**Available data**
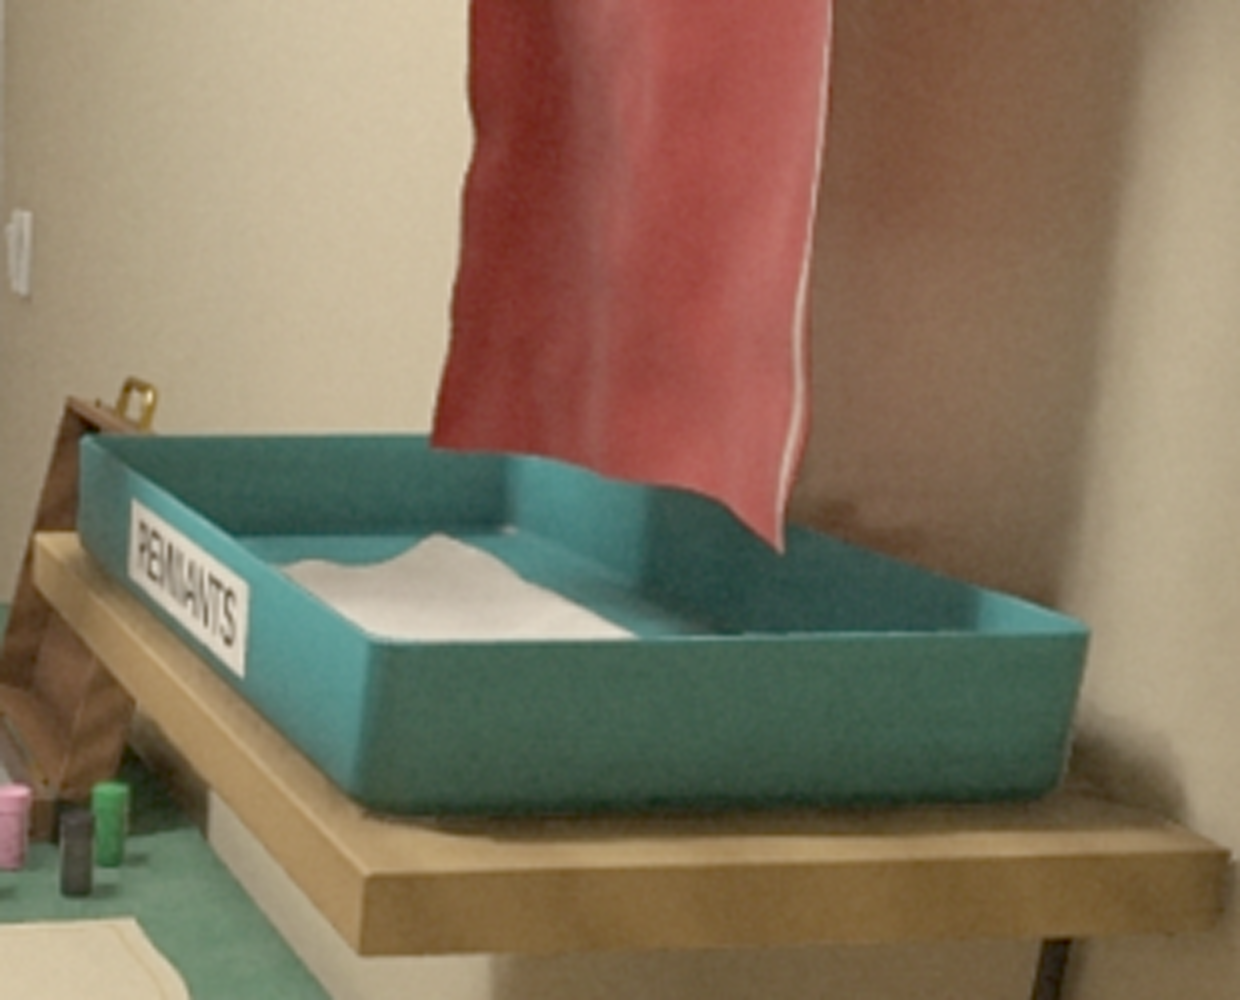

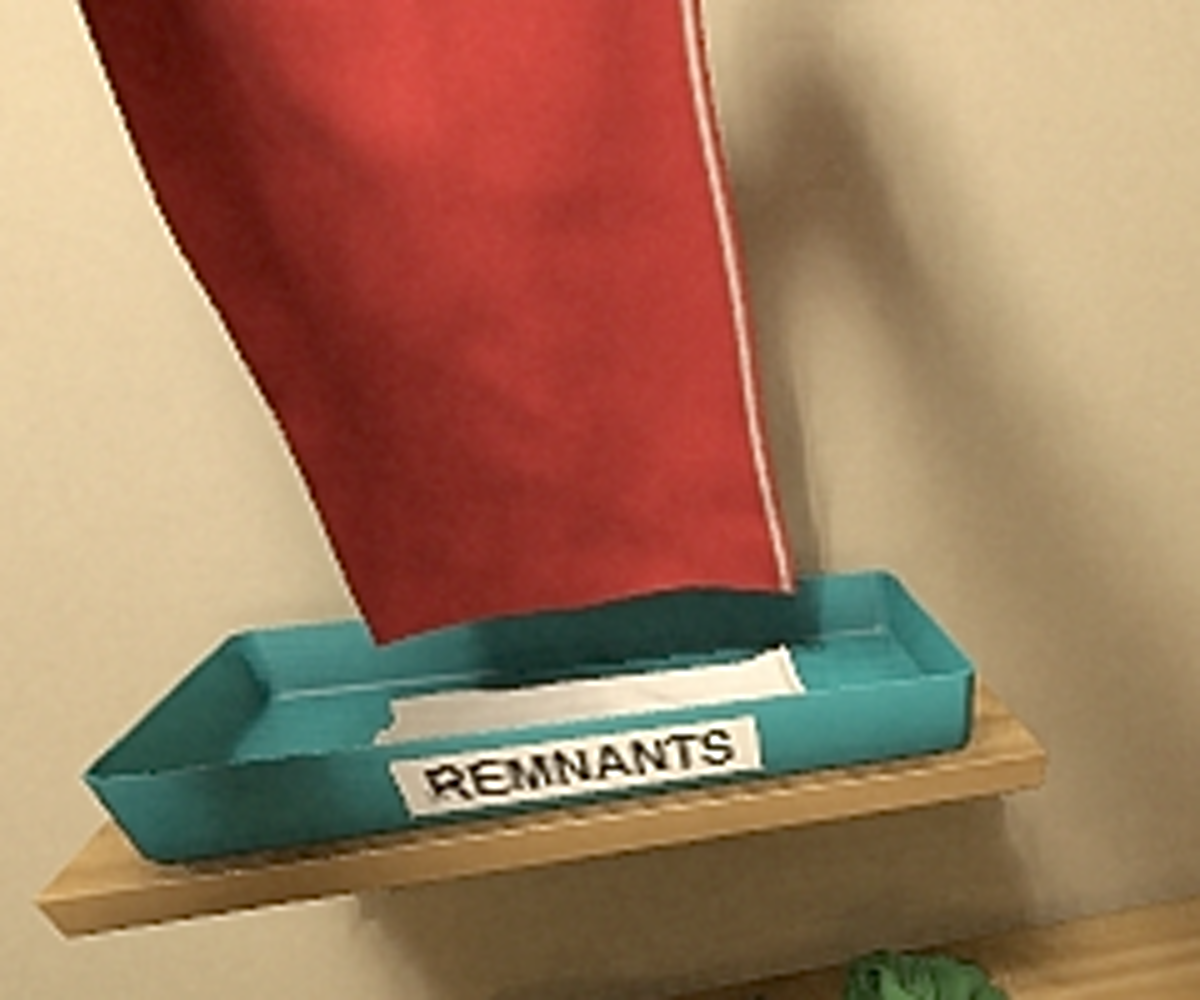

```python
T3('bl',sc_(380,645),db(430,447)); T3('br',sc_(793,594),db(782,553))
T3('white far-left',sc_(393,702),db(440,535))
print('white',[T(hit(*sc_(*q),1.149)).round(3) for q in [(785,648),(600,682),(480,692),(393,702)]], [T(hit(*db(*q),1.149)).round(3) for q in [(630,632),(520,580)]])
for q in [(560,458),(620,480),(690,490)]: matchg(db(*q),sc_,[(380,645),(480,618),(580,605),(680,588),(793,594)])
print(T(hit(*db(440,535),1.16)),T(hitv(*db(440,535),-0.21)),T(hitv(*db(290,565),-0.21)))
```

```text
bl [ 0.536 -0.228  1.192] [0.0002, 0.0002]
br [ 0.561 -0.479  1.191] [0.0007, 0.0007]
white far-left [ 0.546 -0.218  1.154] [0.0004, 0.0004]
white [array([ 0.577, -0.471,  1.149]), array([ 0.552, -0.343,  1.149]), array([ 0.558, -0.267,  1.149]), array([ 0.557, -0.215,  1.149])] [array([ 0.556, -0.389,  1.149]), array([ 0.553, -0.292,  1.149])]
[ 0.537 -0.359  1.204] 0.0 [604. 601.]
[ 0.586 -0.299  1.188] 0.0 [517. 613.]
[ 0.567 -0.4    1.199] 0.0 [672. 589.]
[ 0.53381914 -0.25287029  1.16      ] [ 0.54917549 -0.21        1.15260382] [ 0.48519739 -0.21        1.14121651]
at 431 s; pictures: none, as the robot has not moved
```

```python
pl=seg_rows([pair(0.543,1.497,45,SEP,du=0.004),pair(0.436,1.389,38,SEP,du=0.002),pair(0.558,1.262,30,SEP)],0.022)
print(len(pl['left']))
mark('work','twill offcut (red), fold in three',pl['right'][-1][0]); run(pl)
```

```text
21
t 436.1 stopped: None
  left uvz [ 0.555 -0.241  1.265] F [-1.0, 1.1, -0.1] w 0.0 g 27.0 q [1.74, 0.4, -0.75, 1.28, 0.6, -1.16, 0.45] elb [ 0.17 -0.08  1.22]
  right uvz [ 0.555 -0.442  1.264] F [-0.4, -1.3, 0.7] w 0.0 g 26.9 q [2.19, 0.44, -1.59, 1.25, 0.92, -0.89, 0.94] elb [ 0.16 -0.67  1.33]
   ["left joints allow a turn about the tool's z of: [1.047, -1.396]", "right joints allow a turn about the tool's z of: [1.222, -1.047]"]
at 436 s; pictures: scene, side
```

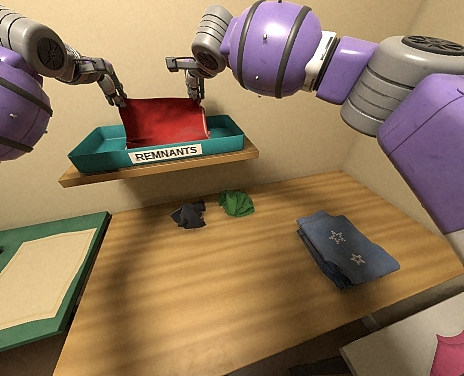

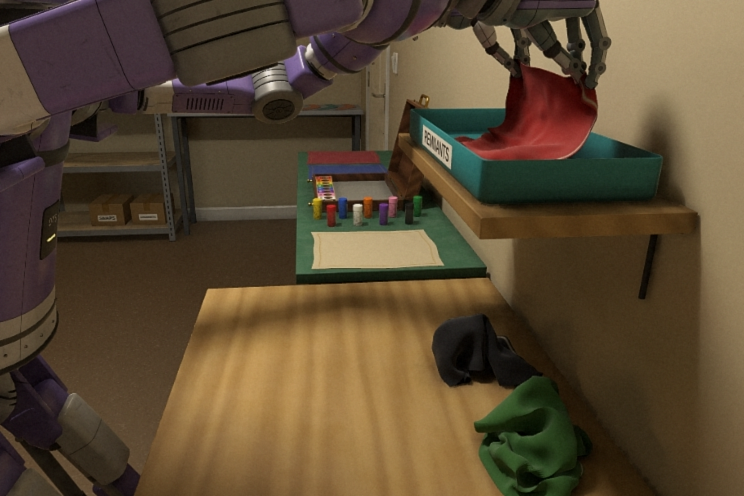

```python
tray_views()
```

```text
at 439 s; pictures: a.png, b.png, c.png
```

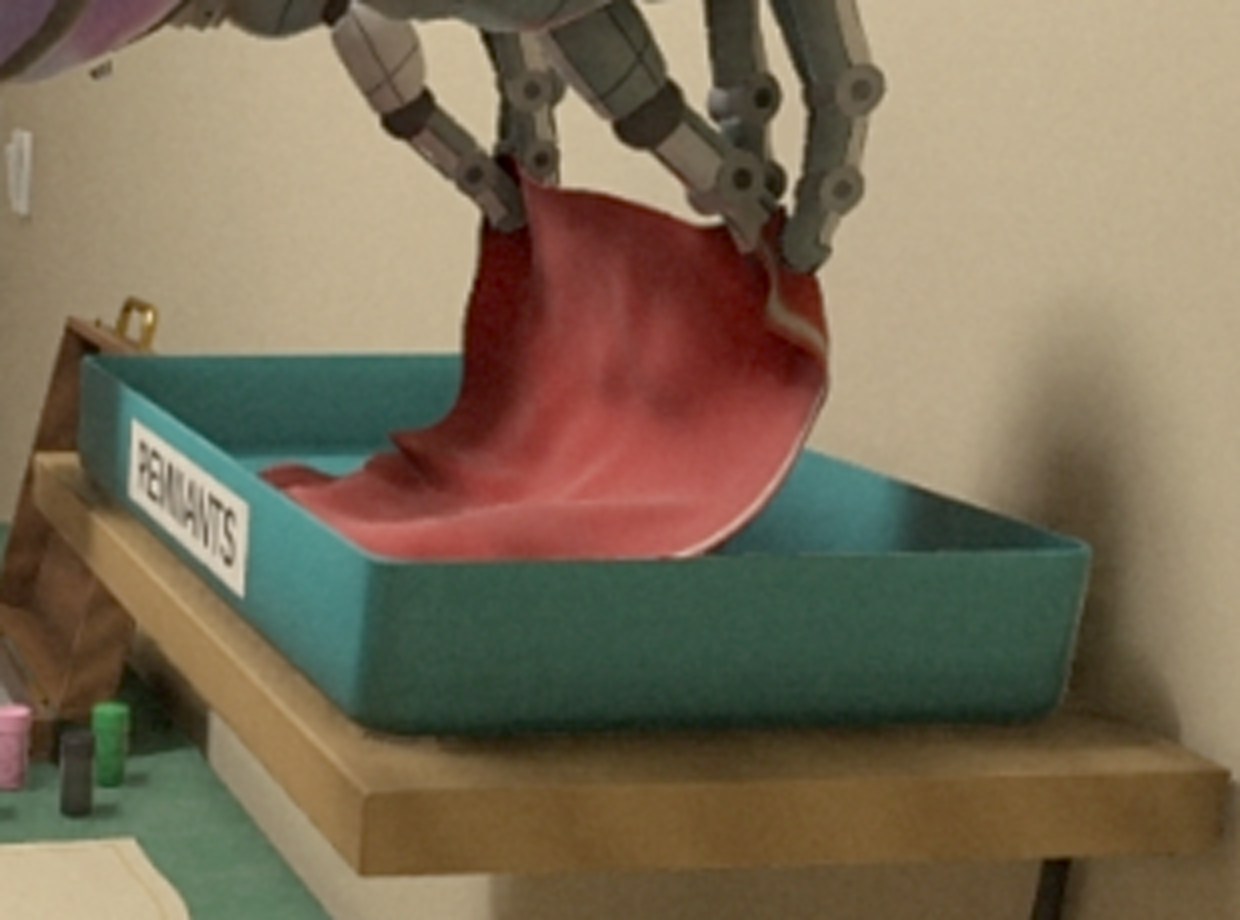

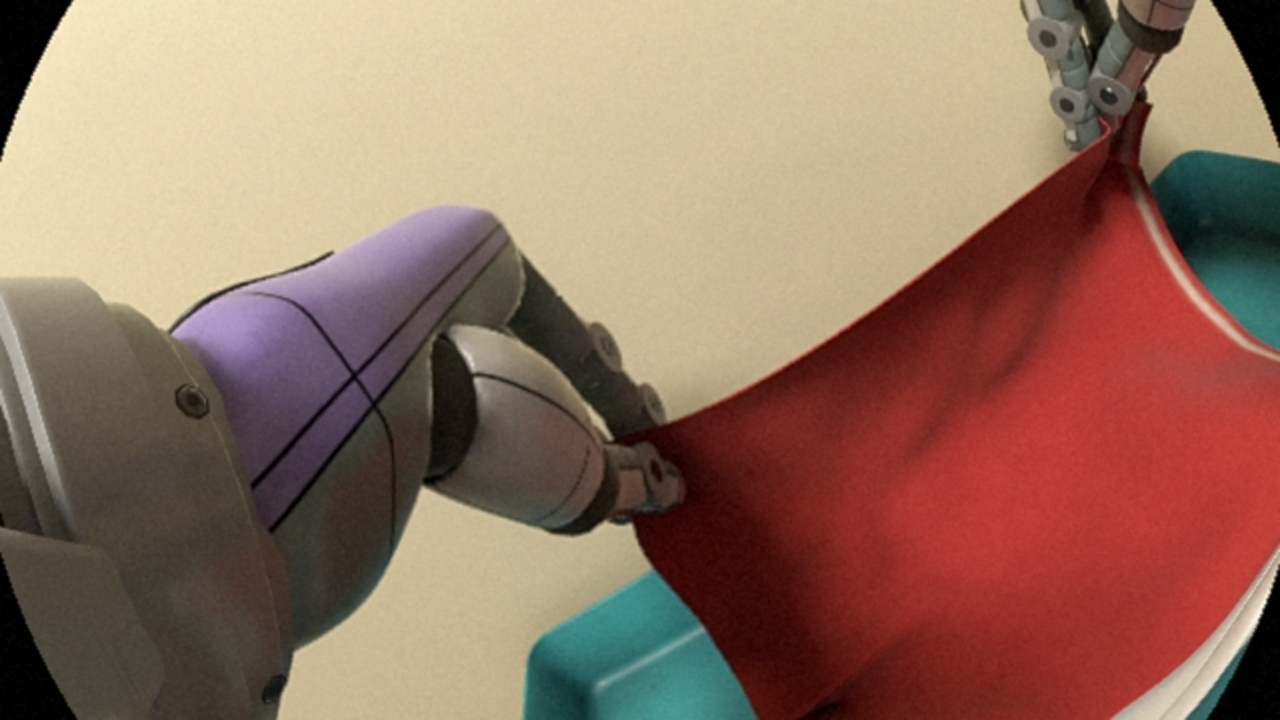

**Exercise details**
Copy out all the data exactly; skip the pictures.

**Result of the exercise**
```python
T3('bl',sc_(380,645),db(430,447)); T3('br',sc_(793,594),db(782,553))
T3('white far-left',sc_(393,702),db(440,535))
print('white',[T(hit(*sc_(*q),1.149)).round(3) for q in [(785,648),(600,682),(480,692),(393,702)]], [T(hit(*db(*q),1.149)).round(3) for q in [(630,632),(520,580)]])
for q in [(560,458),(620,480),(690,490)]: matchg(db(*q),sc_,[(380,645),(480,618),(580,605),(680,588),(793,594)])
print(T(hit(*db(440,535),1.16)),T(hitv(*db(440,535),-0.21)),T(hitv(*db(290,565),-0.21)))
```

```text
bl [ 0.536 -0.228  1.192] [0.0002, 0.0002]
br [ 0.561 -0.479  1.191] [0.0007, 0.0007]
white far-left [ 0.546 -0.218  1.154] [0.0004, 0.0004]
white [array([ 0.577, -0.471,  1.149]), array([ 0.552, -0.343,  1.149]), array([ 0.558, -0.267,  1.149]), array([ 0.557, -0.215,  1.149])] [array([ 0.556, -0.389,  1.149]), array([ 0.553, -0.292,  1.149])]
[ 0.537 -0.359  1.204] 0.0 [604. 601.]
[ 0.586 -0.299  1.188] 0.0 [517. 613.]
[ 0.567 -0.4    1.199] 0.0 [672. 589.]
[ 0.53381914 -0.25287029  1.16      ] [ 0.54917549 -0.21        1.15260382] [ 0.48519739 -0.21        1.14121651]
at 431 s; pictures: none, as the robot has not moved
```

```python
pl=seg_rows([pair(0.543,1.497,45,SEP,du=0.004),pair(0.436,1.389,38,SEP,du=0.002),pair(0.558,1.262,30,SEP)],0.022)
print(len(pl['left']))
mark('work','twill offcut (red), fold in three',pl['right'][-1][0]); run(pl)
```

```text
21
t 436.1 stopped: None
  left uvz [ 0.555 -0.241  1.265] F [-1.0, 1.1, -0.1] w 0.0 g 27.0 q [1.74, 0.4, -0.75, 1.28, 0.6, -1.16, 0.45] elb [ 0.17 -0.08  1.22]
  right uvz [ 0.555 -0.442  1.264] F [-0.4, -1.3, 0.7] w 0.0 g 26.9 q [2.19, 0.44, -1.59, 1.25, 0.92, -0.89, 0.94] elb [ 0.16 -0.67  1.33]
   ["left joints allow a turn about the tool's z of: [1.047, -1.396]", "right joints allow a turn about the tool's z of: [1.222, -1.047]"]
at 436 s; pictures: scene, side
```



```python
tray_views()
```

```text
at 439 s; pictures: a.png, b.png, c.png
```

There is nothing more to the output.